Ingrid Koch – Bilder aus ihrem Leben mit der Villa
„Langeweile kenne ich nicht“ – Porträt Ingrid Koch (WIR 1/2020)
Spontaneität und Bodenständigkeit sind zwei von vielen Eigenschaften, die sich wie ein roter Faden durch das Leben von Ingrid Koch ziehen. „Meine geringe Körpergröße ist wahrscheinlich auf eine Mutation zurückzuführen, aber ich habe früh gelernt, mich so zu akzeptieren, wie ich bin“, sagt sie. Nachdem sie diese Entscheidung für sich getroffen hatte, blickte sie immer nach vorne und stellte sich den Herausforderungen, die das Leben für sie bereithielt.
„Ich habe immer mit Tricks und durch Ausprobieren herausgefunden, wie ich etwas erreichen kann.“
Ingrid Koch
So lernte sie von ihrer Mutter das Nähen. Das Geld zum Leben verdienten sich Mutter und Tochter nach dem frühen Tod des Vaters mit dem Nähen von Arbeitskleidung. Eine Herausforderung für ihre Hände, denn ihre Finger sind nur eingeschränkt beweglich. Ein Arzt wollte ihr die Sehnen verlängern.
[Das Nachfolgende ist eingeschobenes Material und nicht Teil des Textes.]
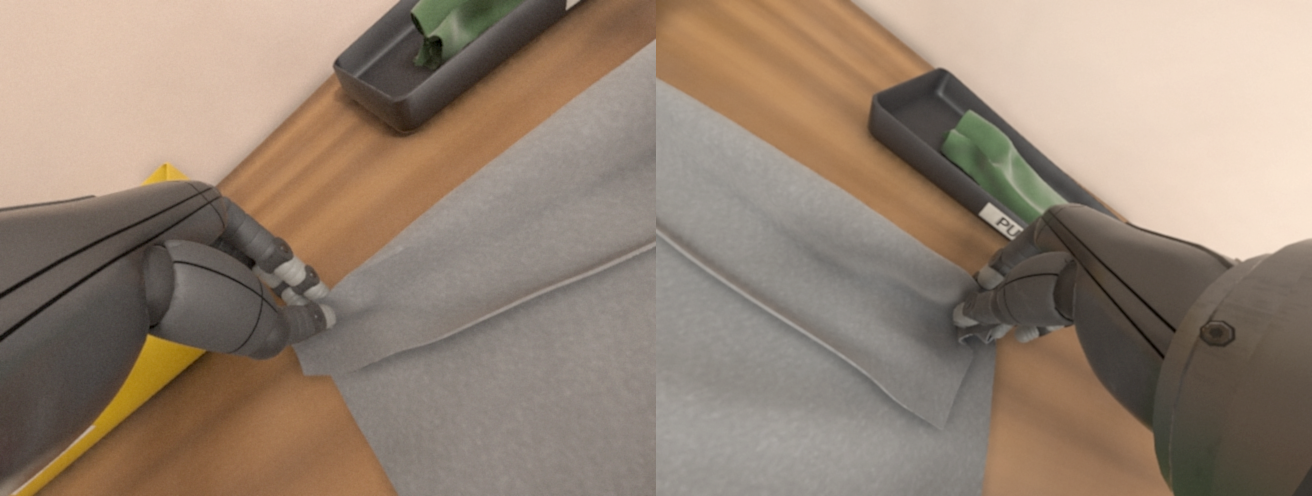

Doch die Operation war ihr zu riskant. Ihre Mutter zeigte ihr die Nähtechnik und sagte: „Das musst du selbst ausprobieren. “Das tat Ingrid Koch. „Ich habe immer meine Kleider genäht oder geändert, weil ich das bei meiner Größe für jedes Kleidungsstück machen musste.“
Ihre Liebe zum Theater, zum Reisen und zur Fotografie sind weitere Themen, über die Ingrid Koch gerne erzählt. Viele Jahre kam sie in die Villa Donnersmarck, die damals noch Bildungs- und Freizeitstätte hieß. Der Berliner Kleinkunstkünstler und Schauspieler Bernd Kummer schmiedete hier in vielen Inszenierungen ein inklusives Theaterensemble. Ingrid Koch war mit ihrer klaren Stimme die Souffleuse. Doch irgendwann bekam sie Lust, selbst auf der Bühne zu stehen und mitzuspielen. „Das hat viel Spaß gemacht“, erzählt sie begeistert, „einmal waren wir sogar mit der ganzen Gruppe und allen Rollstühlen in Südwales auf Tournee.“ Auch bei der Satiregruppe FüDoSat (Fürst Donnersmarck Satire) war sie lange dabei. „Aber nach 20 Jahren dachte ich, jetzt reicht’s.“
„Zum Glück kam dann der Fahrdienst. Den habe ich als eine der Ersten genutzt.“
Ingrid Koch
Mobil zu sein, ist ihr bis heute wichtig. „Früher waren Behinderte einfach meistens zu Hause.“ Ingrid Koch wollte das nicht hinnehmen und die Welt sehen. Mit der Fürst Donnersmarck-Stiftung war sie viel unterwegs. Dahin hat sie ihren E-Rolli mitgenommen. „Ich habe auch noch einen Falter, wenn ich mal irgendwo bin, wo man keinen E-Rolli mitnehmen kann.“ Auf Reisen entdeckte sie ihre Liebe zur Fotografie.
Zu Hause in ihrer Charlottenburger Altbauwohnung kommt sie mit dem Stock gut zurecht. Eine Haushaltshilfe unterstützt sie im Alltag. „Die bezahle ich von meinem Pflegegeld“, sagt sie. „Vieles mache ich noch selbst, und meine Küchenmöbel habe ich an meine Größe anpassen lassen.“
Inzwischen ist Ingrid Koch 80 Jahre alt. „Aber ich fühle mich 20 Jahre jünger, weil ich mich auch immer wieder fordere“, sagt sie. „Wenn ich mit jemandem spreche, der mit sich unzufrieden ist, merke ich, dass ich trotz meiner Behinderung ein schönes Leben hatte.Ich habe alles, was mir geboten wurde, aufgesogen und genossen.“
Dieses Portrait aus der WIR 1/2020 ist Teil einer Serie zu „Alter und Behinderung“, der Schwerpunkt der Ausgabe, die im Archiv des WIR-Magazins digital zugänglich ist.